Cada ofensa se repetida não deve ser perdoada, lembremos do ensinamento de Jesus: “setenta vezes sete” (Mt 18, 21), apenas para dizer muitas vezes, e se entendemos que o erro é mais comum do que imaginamos (veja os vários posts desta semana) pode-se entender melhor a oração dada pelo próprio Jesus: “perdoai nossas ofensas, assim como perdoamos o quem nos tenha ofendido”, este é o caminho possível do Amor em muitas dimensões.

Lembro que este trecho vem logo depois da passagem que Jesus pede a unidade das pessoas (não precisam ser cristãos, mas estarem “em seu nome”), “onde estiverem dois ou três em meu nome, aí estou no meio deles” (Mt 18,20), assim não há proprietários desta “presença”, inclusive ela pode não estão entre pessoas que são religiosas.

Karl Jaspers (1883, 1969), que influenciou muitos dos pensadores modernos como Hannah Arendt e Heidegger, em seu livro Introdução ao Pensamento filosófico indagava sobre o caminho que já trilhávamos muitos anos atrás:

“Irritamo-nos mutuamente. A psicologia profunda surge como refúgio que tudo obscurece. A superstição científica leva a recorrer, para busca de salvação, às pseudociências. E nos dizem: quando tiverem desaparecido todas as ficções e ideologias, o homem, até agora doente e alienado (em sentido etimológico), recuperará saúde. E a saúde é a felicidade, o fim supremo” (Jaspers, 1965, p. 30).

É claro que existe ciência verdadeira que não é pseudociência, e que a felicidade que não tem bula nem fórmula, pode e deve ser almejada, porém a recuperação da saúde emocional depende de rever a história e daí caminhar para frente.

JASPERS, K. Introdução ao pensamento filosófico. SP: Cultrix, 1965.

 

Onde leva a ira e onde leva o perdão

10 set

Pode-se considerar a primeira ideia da ira política ocidental, do século VIII a.C., a Ilíada de Homero aquela que levanta a primeira voz sobre a ira, já na primeira frase: “canta, ó musa (Muse) a ira (mènin) de Aquiles”.

Parece que esta é a voz corrente do Ocidente de Zizek a Sloterdijk todos parecem concordar com isto, menos Edgar Morin e claro alguns pacifistas, mas que ficam envergonhados diante de tamanha desfaçatez dos líderes conservadores.

Mas há bem poucas crónicas que falam do sucesso destes líderes, e parece que a pandemia os ajudou, com medo a ideia de um governo forte que cuida dos fracos é mais forte do que a voz da insurreição e da liquidez, há outras vozes porém.

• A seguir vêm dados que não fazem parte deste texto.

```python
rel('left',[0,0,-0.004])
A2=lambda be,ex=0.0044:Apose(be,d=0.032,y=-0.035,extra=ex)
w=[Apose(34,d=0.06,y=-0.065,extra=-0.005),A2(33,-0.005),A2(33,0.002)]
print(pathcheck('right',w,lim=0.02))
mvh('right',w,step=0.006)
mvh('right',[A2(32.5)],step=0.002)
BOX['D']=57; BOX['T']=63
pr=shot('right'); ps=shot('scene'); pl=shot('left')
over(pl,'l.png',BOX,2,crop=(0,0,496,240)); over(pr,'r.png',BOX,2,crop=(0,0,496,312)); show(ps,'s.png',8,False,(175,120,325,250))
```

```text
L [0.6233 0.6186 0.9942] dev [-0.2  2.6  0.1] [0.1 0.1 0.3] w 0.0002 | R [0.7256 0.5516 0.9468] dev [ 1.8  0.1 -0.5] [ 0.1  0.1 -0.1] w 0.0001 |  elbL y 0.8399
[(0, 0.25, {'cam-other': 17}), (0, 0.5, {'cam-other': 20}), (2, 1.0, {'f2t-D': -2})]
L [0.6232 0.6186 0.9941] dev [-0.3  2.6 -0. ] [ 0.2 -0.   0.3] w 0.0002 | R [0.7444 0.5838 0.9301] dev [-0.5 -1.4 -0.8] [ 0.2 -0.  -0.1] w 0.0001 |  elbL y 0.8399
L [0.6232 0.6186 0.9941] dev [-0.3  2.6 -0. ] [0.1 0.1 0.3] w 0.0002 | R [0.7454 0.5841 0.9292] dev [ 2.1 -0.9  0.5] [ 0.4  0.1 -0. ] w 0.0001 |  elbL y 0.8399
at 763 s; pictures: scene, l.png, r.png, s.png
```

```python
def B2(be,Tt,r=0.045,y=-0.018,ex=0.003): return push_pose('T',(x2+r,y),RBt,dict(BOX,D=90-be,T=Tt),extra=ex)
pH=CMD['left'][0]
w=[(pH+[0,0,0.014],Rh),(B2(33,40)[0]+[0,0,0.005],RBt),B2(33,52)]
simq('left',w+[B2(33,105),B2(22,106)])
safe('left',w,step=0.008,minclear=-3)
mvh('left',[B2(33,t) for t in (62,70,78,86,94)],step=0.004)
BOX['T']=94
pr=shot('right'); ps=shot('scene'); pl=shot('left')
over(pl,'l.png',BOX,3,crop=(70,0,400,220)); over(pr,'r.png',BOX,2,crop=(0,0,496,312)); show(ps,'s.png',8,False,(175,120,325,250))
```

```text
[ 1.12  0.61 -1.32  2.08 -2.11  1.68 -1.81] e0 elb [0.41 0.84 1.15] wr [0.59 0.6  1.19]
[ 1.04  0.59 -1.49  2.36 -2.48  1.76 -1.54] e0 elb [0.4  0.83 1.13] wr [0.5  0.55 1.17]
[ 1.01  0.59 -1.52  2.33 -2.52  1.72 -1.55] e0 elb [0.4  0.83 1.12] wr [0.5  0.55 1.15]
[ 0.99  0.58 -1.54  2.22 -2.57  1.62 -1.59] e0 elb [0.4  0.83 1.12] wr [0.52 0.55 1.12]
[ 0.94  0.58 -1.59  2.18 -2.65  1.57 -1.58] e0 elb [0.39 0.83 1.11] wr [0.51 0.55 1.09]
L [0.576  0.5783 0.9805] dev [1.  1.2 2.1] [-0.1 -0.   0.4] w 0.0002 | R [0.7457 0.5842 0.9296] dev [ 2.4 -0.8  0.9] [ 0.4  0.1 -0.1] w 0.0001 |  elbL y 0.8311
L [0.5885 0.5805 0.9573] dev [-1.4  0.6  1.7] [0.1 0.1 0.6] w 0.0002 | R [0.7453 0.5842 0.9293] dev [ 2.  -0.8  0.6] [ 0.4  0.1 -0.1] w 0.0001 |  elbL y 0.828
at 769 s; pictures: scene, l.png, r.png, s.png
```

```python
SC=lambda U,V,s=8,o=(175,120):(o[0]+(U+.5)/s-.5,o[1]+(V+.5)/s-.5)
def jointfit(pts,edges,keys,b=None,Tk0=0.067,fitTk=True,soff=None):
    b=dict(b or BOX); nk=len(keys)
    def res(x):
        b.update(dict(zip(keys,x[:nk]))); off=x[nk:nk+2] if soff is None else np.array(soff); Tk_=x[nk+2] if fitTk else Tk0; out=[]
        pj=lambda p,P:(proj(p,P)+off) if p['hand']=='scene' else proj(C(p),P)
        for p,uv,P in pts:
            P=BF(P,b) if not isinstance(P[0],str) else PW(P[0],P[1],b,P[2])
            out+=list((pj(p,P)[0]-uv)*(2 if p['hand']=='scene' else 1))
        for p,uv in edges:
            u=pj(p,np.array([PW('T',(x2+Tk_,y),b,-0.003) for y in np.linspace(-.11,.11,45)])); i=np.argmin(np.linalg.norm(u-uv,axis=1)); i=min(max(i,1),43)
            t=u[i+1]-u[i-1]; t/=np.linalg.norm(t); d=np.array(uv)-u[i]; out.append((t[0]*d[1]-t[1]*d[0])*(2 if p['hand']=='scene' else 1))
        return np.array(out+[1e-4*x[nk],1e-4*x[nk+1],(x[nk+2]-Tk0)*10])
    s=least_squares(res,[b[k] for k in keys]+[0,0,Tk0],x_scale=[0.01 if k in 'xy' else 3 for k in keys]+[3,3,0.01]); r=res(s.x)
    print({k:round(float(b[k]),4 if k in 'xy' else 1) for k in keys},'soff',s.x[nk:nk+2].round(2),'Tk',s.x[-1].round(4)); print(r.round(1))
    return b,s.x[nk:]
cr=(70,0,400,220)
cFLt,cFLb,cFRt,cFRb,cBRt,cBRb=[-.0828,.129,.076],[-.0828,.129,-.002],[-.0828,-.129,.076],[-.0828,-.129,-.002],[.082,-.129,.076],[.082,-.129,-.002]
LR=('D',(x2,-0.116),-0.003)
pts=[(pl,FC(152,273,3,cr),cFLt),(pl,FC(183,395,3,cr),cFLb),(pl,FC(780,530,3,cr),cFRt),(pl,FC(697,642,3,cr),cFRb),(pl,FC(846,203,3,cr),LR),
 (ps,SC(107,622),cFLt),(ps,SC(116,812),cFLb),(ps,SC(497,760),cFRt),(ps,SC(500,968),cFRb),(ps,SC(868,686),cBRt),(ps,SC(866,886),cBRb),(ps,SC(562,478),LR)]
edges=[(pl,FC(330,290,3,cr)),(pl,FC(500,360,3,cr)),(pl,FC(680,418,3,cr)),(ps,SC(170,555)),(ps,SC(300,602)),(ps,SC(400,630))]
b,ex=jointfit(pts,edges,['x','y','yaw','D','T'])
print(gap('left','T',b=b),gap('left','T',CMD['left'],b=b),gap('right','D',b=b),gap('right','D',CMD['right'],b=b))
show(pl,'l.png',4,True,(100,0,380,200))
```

A ideia de perdão é ironizada e a vingança e a ira parecem potencializadoras de uma mudança, porém o sentimento de compaixão e de perdão é inerente a ética humana, por mais que ela esteja confusa com a ética do estado que dispensa muitas vezes a moral, ela é a única esperança de que o quadro da cólera possa se inverter, é claro com arrependimento dos opressores, mas o discurso corrente é que isto é impossível e que as pessoas jamais mudariam, e com a pandemia!

É claro que perdão sem arrependimento e sem reparação não é aceitável, e não é verdade que basta se confessar e mostrar arrependimento que está “salvo”, há efeitos e punições sociais que podem levar o opressor a sua reparação, mesmo que esta possa ser muito menor que o dano causado, porém não há como mudar de rota, de rumo, sem perdão.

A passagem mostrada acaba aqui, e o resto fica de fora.